Latin America. The telecommunications industry integrates a number of powerful technology leaders who are hastily forcing an evolution in business models and revenue streams.
Mobility, Cloud Computing and Big Data, to name a few, are redefining existing infrastructure in different ways and each of them, are causing fundamental changes in the infrastructure that is designed, built, operated, managed and monitored.
These changes, such as increased network speed, infrastructure density, and virtualization, have presented problems in terms of visibility and virtualization declined. If you, as a CIO or network administrator, cannot monitor them effectively, you will not be able to manage them or guarantee their operation and the security conditions they must have.

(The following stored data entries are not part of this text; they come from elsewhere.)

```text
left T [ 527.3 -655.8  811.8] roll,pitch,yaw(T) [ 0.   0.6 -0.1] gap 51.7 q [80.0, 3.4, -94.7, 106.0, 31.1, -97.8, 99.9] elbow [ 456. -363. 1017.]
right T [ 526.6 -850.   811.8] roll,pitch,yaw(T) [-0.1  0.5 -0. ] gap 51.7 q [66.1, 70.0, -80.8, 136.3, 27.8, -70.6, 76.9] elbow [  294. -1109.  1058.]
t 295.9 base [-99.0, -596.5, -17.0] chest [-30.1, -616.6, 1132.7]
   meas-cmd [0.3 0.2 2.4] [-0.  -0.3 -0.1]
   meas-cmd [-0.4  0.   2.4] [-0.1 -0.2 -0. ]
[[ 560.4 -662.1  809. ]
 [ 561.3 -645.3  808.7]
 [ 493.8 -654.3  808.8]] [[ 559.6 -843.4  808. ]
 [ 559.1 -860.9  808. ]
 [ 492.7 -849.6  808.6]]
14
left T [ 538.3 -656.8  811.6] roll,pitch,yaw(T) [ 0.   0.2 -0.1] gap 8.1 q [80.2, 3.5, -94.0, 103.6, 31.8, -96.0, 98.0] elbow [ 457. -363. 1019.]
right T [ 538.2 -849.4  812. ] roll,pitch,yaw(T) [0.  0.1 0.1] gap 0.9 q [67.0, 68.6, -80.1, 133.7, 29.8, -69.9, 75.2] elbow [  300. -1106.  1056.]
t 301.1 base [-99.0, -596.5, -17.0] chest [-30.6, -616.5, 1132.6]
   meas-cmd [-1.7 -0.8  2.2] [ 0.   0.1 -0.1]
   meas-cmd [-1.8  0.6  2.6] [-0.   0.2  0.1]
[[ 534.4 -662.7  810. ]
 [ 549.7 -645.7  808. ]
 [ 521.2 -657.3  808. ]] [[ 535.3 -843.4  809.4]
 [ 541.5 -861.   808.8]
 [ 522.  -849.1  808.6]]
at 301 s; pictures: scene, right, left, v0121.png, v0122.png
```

The use of smartphones and tablets has grown exponentially in recent years and this market shows no signs of slowing down. Adoption in Europe, the Middle East and Africa is very diverse, which is why creating unique conditions for each of these countries. Europe has a massive infrastructure of fixed low-density, 2G and 3G lines that slowed down the deployment of 4G and high-speed broadband network. Africa , on the other hand, due to its geography and security problems, brings a challenge to communications that are implemented within remote areas.
In the Middle East, the very rapid deployment of technology and high data roaming charges cause subscribers to switch contracts and cellular devices frequently. With such a diversity of traffic on the network and the dynamic nature it becomes difficult to monitor, manage and implement security tools to correctly see the traffic they need, which can cause difficulties in diagnosing and solving any problem.
Additionally, operators are increasingly turning to virtualizing both servers and network functions in order of maximum capacity. Virtualization allows service providers to greatly save costs by streamlining infrastructure management, as well as improving space and energy efficiency. However, the elastic and dynamic nature of visualization means that problem diagnosis and performance analysis have become more complex.
These high-speed environments mean that network monitoring performance tools, applications, and security analytics struggle with maintaining visibility. This, combined with Visualization, Software Defined Networking (SDN) and Network Function Virtualization (NFV), will soon be integrated and coexist with the physical infrastructure, which fosters the challenge for the tools, since they lack visibility within the layers, controls and virtual environments.
With one of the fastest growing industrial segments in terms of security in the Middle East and with many security devices, extensive access to data is required, to see a certain type of traffic, for example web traffic, that executes a specific function.
In addition, other categories of tools – from network performance to customer experience management application performance, you need a focused view in terms of specific consumption and analytics data. The inability of analytics and measurement tools to scale traffic and bandwidth growth leads to a loss of visibility and inaccuracies in outbound data.
By using the visibility layer architecture, you get a never-before-seen observation capability, carried through the physical and virtual infrastructure for centralized management, monitoring and security tools. Through filtering, response, intelligent sending and tools, they only receive the data they need to see.
This allows you to operate directly with the data from a certain number of Access Points to any number of line-speed monitoring tools without any data loss or blind spot. Not only does this eliminate cost and complexity, but it also increases value and extends the reach of tools.
To optimize the flow of filtered traffic before the monitoring tools arrive, it must be ensured that the tools are able to dedicate their cycles (central processing unit) to the functions for which they were designed, instead of wasting it on packet preparation.
This improvement in the performance (and life) of the tools, is much more capable of directing more data load that is presented. As more high-speed, mobile, and virtualized services are deployed across the Middle East and Africa, security and monitoring of all services is needed, which will grow at the same rate. The only problem in the region will require full visibility of all traffic flowing on the network.